Statement
Centred around a unique process of freezing and thawing water based colour, my paintings, composed of discreet frozen forms, melt and interact with each other, capturing the results of transformative processes; liquid to solid, three dimensional to two dimensional, order to chaos. Through painting with ice, I am exploring the nature of chance and control, along with colour, geometry and visual sensation.
Current paintings focus on making complex work with the minimum of means. The coloured ice forms are circular, placed in an evenly spaced grid arrangement. This ‘all over’ approach denies traditional artistic compositional devices, and also suggests the grids continuation beyond the picture plane. To me the grid represents order, an underlying mathematical structure. The grid also represents a high degree of entropy, as there are far more ways for the forms to be arranged randomly than to exist in equally spaced alignment.
The most recent series of work is based around the idea of all possible variations within a closed system. Each piece is composed of a grid of 875 individual forms, from a palette of 17 predetermined colours laid out at random. This means the amount of possible unique combinations is 17^875 . This is a number with 1000 digits. The estimated number of atoms in the observable universe is a number which is only 93 digits long.
Circles seem to me to be the most ‘neutral’ of all possible forms, perfectly symmetrical, and at once self contained but infinite. The circle also recalls orbits, like those of planets, galaxies or the particles within atoms. The ice replaces the brush as a vehicle for the application of paint, tracing and recording movement. Creating individual, independent forms of frozen paint, thousands of chance interactions occur, the colour reaching out in the spaces between the forms, akin to the propagation of energy fields of fundamental forces, reminiscent of neurones making connections.
My paintings explore ‘Process Painting’, but they are also a synthesis of Hard Edged Abstraction and Colour Field Painting. The mix of intuitive and experimentation-based approaches of painters like Bridget Riley and Ian Davenport have been very important to me. I have also been equally inspired by Morris Louis, Ellsworth Kelly, Callum Innes, and Agnes Martin, whose painterly methodologies all share a commitment to an overarching system or technique based approach, and an exploration of the power of colour.
Working within preset boundaries, or imposing strict limitations on the creative process, generates deep and interesting ideas, allowing me to pass through into new process based, conceptual and artistic spaces, full of possibilities. The grid structure, colour and techniques in my work are all constrained in some way, yet I do not experience any feeling of limitation. The possibilities within these spaces seem limitless.

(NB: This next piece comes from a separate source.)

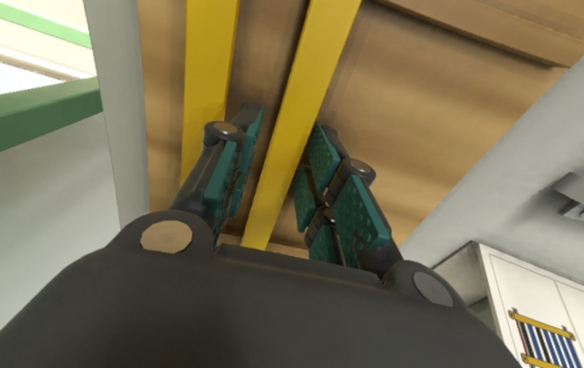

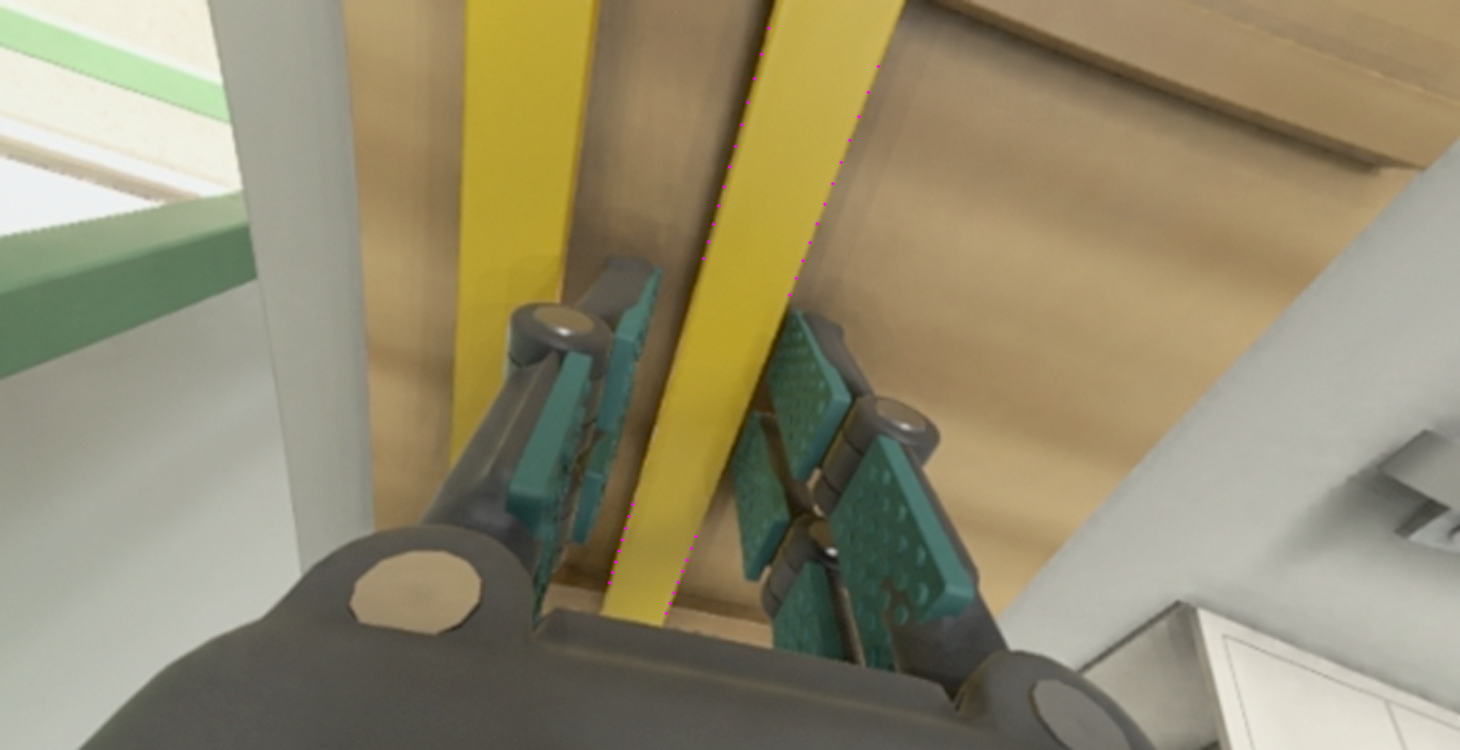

I often compare my work to musical composition: each individual ice form as a note, with its own colour, interacting together to create phrases, which join to make passages of varying lengths, tones and intensities. Taken overall, a painting can be seen as the capture of a performance, with harmonies, dissonances, counterpoint and rhythm. These musical similarities also reference to the often observed parallels between music, mathematics and physics. The vibrations of reality.